As mudanças de comportamento da humanidade por conta da pandemia da Covid-19 – em níveis diferentes, de acordo com cada país – alteraram a relação entre ser humano e natureza. O coronavírus e as mudanças na dinâmica da economia mundial também serviram para destacar as alternativas – tanto de produção quanto nos hábitos de consumo – para que a harmonia no planeta se fortaleça.
“A natureza está voltando a falar com a gente. Se a ganância do homem parar, se parar de pensar no dinheiro e acima de bens que são mais importantes como qualidade de vida, respirar ar puro, alimentação adequada, as coisas vão melhorar”, disse Biko.
A comunidade Ivaporunduva existe desde o século 16, é a mais antiga da região e conta com mais de 100 famílias. O quilombo foi responsável pelo resgate, no início dos anos 2000, do palmito juçara, uma planta nativa da Mata Atlântica que era considerada em extinção. A base da economia do quilombo é a produção de banana orgânica. A plantação também é aproveitada nas peças de artesanato feitas com a fibra da bananeira e vendidas pelos quilombolas. O nome Ivaporunduva significa ‘rio de muitos frutos’ e, em harmonia com a natureza, a comunidade faz jus a ele, produzindo também arroz, feijão e grande variedade de hortaliças.
Ambientalistas e cientistas acreditam que há no modelo de vida das comunidades tradicionais e dos povos originários, atrelado aos conhecimentos de desenvolvimento sustentável, um caminho para a continuidade da vida humana na Terra em harmonia ao meio ambiente.
“Os problemas ambientais impactam a sociedade de maneira desigual. Os mais pobres, em sua maioria não-brancos, estão expostos aos maiores riscos”, diz Cínthia Leone, doutora especialista em Ciência Ambiental pela Universidade de São Paulo (USP). “A contradição é que os mais vulneráveis às crises climáticas são exatamente os que podem oferecer uma solução para ela. Ao terem sido marginalizados no interior do sistema capitalista, esses grupos foram capazes de desenvolver ou preservar modos de vidas alternativos. Eles constituem hoje uma oposição poderosa, porque oferecem algo que o modelo tradicional de desenvolvimento já não é capaz de prover: a esperança de uma vida melhor, mais saudável, mais digna”,
No começo de agosto, um artigo divulgado pela revista Proceedings of the National Academy of Sciences (PNSA) revelou que, nas áreas da região amazônica onde há demarcação de territórios indígenas, o desmatamento teve queda significativa. Em média, a preservação dessas áreas foi 60% maior do que em áreas não-demarcadas. O estudo analisou um período de 30 anos, foi feito por pesquisadores da Universidade da Califórnia (EUA) e concluiu que a preservação das tradições e do território são fundamentais para a preservação do meio ambiente.

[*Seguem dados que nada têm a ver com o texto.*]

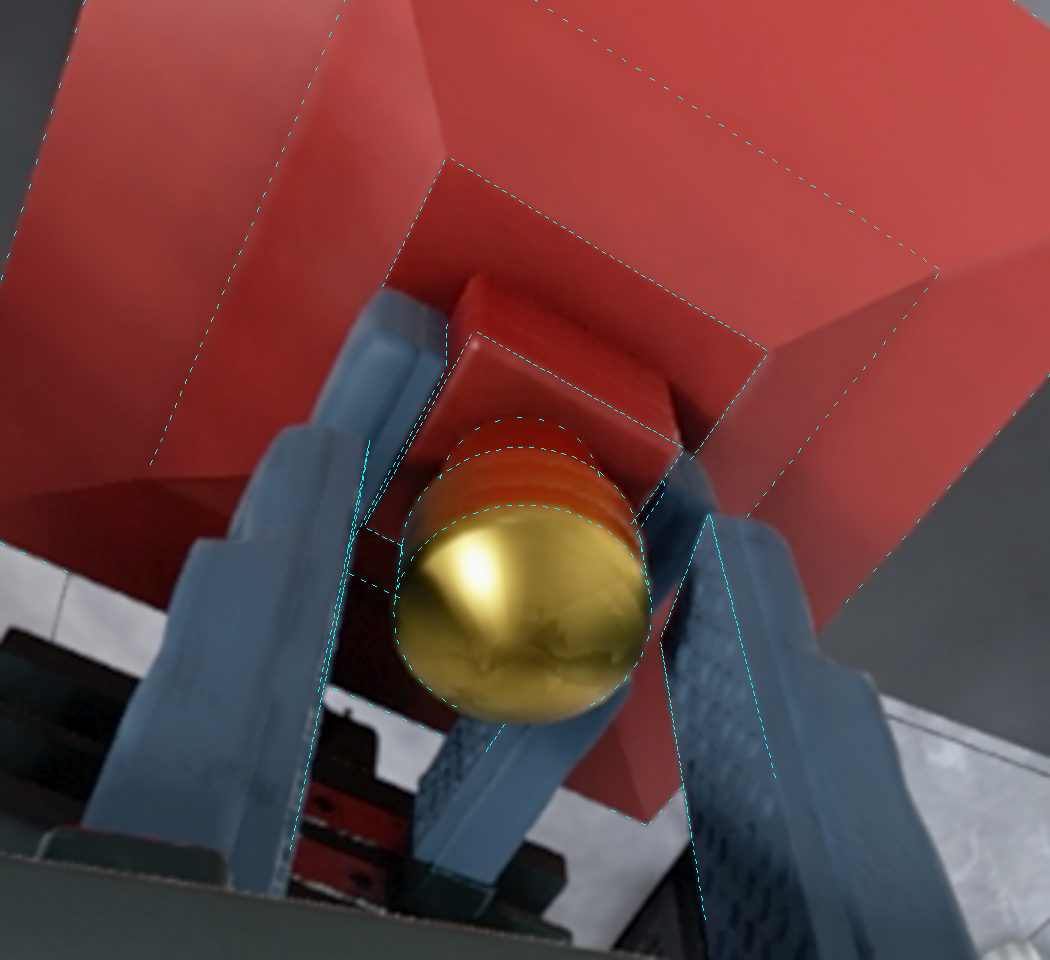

O líder quilombola do Vale do Ribeira ressalta que a ideia dos povos tradicionais não é negar os avanços tecnológicos ou alterar o modo de vida das grandes cidades. “É lógico que não é para abrir mão de ter os bens necessários para uma vida de qualidade, mas sem precisar saquear a natureza”, afirma.
Alternativas reais
Mesmo na cidade de São Paulo, onde vivem cerca de 12 milhões de pessoas e os índices de poluição são historicamente altos, há dois exemplos de comunidades que conseguem manter o equilíbrio com a natureza e um padrão de vida saudável.
A agricultora Maria Alves da Silva, de 67 anos, morou durante 27 anos na periferia da Brasilândia na zona norte da capital. Ela é filha de agricultores da divisa de Pernambuco com a Paraíba, onde viveu até os 21 anos antes de vir para São Paulo. Desde 2002, ela vive na Comuna da Terra Irmã Alberta, do MST (Movimento dos Trabalhadores e das Trabalhadoras Rurais Sem Terra), no bairro do Perus, na zona noroeste da capital.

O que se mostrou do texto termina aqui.